"Grace wants me to apologize for her, and to tell you how very sorry she is to miss you," Mrs. Morris drawled at once, as she came forward to receive me.

She was a charming woman of fifty, with white hair, a young face, and the figure of a girl of twenty. Under the controlled calm of her manner a deep-seated nervousness struggled for expression. She had her daughter's languor, but none of her cool insolence or cynicism; in the look of her gray eyes I caught a glint oddly like that in the eyes of her son.

"Grace was looking forward to your coming," she went on, as she seated herself on a davenport facing the open fire, and motioned me to a place beside her. "But an hour ago she received a note from a friend who is in town only for the night.
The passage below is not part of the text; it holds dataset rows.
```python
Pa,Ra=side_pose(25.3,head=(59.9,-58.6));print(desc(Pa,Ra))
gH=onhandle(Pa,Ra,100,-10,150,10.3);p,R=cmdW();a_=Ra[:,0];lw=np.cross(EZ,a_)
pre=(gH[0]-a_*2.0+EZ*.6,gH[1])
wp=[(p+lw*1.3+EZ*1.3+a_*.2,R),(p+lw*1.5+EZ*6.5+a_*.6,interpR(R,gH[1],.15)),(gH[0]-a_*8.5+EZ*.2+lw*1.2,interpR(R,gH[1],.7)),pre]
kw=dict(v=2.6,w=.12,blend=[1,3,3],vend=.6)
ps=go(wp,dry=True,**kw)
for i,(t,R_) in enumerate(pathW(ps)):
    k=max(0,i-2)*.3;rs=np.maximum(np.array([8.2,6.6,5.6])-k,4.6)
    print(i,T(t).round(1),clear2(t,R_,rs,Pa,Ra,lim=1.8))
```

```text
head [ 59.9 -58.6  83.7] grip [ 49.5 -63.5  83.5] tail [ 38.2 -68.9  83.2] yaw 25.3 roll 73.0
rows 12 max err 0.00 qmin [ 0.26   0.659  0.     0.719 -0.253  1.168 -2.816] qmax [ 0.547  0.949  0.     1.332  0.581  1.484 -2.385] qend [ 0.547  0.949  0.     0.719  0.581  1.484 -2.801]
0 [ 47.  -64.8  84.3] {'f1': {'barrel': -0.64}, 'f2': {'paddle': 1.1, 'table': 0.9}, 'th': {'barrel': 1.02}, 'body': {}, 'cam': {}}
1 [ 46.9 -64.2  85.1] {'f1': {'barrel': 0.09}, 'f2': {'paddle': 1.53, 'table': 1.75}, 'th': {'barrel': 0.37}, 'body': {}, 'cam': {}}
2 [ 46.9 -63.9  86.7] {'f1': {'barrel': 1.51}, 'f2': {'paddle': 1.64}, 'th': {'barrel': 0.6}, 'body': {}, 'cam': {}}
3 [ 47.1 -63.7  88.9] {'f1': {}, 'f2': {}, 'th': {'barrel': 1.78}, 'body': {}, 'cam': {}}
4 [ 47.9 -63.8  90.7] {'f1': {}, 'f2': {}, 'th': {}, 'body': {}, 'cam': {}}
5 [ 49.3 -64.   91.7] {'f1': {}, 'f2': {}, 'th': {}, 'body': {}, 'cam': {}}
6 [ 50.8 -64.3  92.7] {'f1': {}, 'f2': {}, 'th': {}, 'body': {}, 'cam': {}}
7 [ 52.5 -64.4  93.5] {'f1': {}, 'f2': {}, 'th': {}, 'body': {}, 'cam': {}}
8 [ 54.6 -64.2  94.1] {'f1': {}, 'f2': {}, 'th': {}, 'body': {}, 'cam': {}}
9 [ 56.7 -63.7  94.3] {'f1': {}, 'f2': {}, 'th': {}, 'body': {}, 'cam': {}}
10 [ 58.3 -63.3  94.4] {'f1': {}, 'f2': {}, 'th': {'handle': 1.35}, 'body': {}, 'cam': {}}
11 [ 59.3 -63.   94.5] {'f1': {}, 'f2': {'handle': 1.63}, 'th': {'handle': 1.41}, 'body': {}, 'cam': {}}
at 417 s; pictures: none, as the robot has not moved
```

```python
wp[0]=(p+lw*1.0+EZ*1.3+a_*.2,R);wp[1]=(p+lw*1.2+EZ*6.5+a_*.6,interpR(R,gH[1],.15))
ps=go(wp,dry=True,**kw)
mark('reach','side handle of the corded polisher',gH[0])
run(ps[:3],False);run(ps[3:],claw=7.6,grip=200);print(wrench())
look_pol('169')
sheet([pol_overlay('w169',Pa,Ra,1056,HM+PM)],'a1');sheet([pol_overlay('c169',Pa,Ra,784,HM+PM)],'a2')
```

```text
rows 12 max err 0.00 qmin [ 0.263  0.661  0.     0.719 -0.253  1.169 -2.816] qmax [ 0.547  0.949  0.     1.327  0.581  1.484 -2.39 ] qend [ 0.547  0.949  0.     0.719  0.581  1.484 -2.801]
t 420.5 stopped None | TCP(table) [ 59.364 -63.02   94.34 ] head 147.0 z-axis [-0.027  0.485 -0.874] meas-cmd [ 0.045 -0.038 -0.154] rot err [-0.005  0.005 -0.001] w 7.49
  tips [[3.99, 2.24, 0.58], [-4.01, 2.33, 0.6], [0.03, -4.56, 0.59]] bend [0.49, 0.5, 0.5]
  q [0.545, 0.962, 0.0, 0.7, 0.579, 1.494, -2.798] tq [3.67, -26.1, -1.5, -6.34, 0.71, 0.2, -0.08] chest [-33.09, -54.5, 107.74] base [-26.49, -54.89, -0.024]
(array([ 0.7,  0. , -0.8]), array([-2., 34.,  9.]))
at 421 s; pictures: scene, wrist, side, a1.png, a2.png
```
There was something very urgent in it, and Grace rushed off without stopping to explain. My son Godfrey will be with us—and we hope Grace will be back before you leave."

As if in response to his cue, "my son Godfrey" appeared, looking extremely handsome in his evening clothes, and rather absurdly pleased to find his mother and me so deep in talk that we did not hear him approach.

"Friends already, aren't you?" was his comment on the effective tableau we made, and as we descended in the elevator to the hotel dining-room he explained again how glad he was to have his mother and sister home after two years of absence, and to bring us together at last.

The little dinner moved on charmingly, but before an hour had passed I realized that my host and hostess were under some special strain. Mrs. Morris wore a nervous, expectant look—the look of one who is listening for a bell, or a step long overdue. Several times I saw Godfrey glance toward the door, and once I caught a swift look that passed between him and his mother—a look charged with anxiety. Both obviously tried to throw off their care, whatever it was, and to a degree they succeeded. I was sending my spoon into the deep heart of a raspberry-ice when a servant leaned over the back of my chair and confidentially addressed me.

"Beg pardon, miss," he murmured, deprecatingly. "But if it's Miss Iverson, a person wants Miss Iverson on the wire."

I flushed and hesitated, glancing at Mrs. Morris.

"Party says it's urgent, miss," prompted the servant.

I apologized to my hostess, and rose. There seemed no other course open to me. Mrs. Morris looked mildly amused; her son looked thoughtful as he, too, rose and accompanied me across the dining-room to the door, returning then to the table, as I insisted that he must. In the telephone-booth the voice of Grace Morris came to me over the wire, not languid now, but quick and imperative.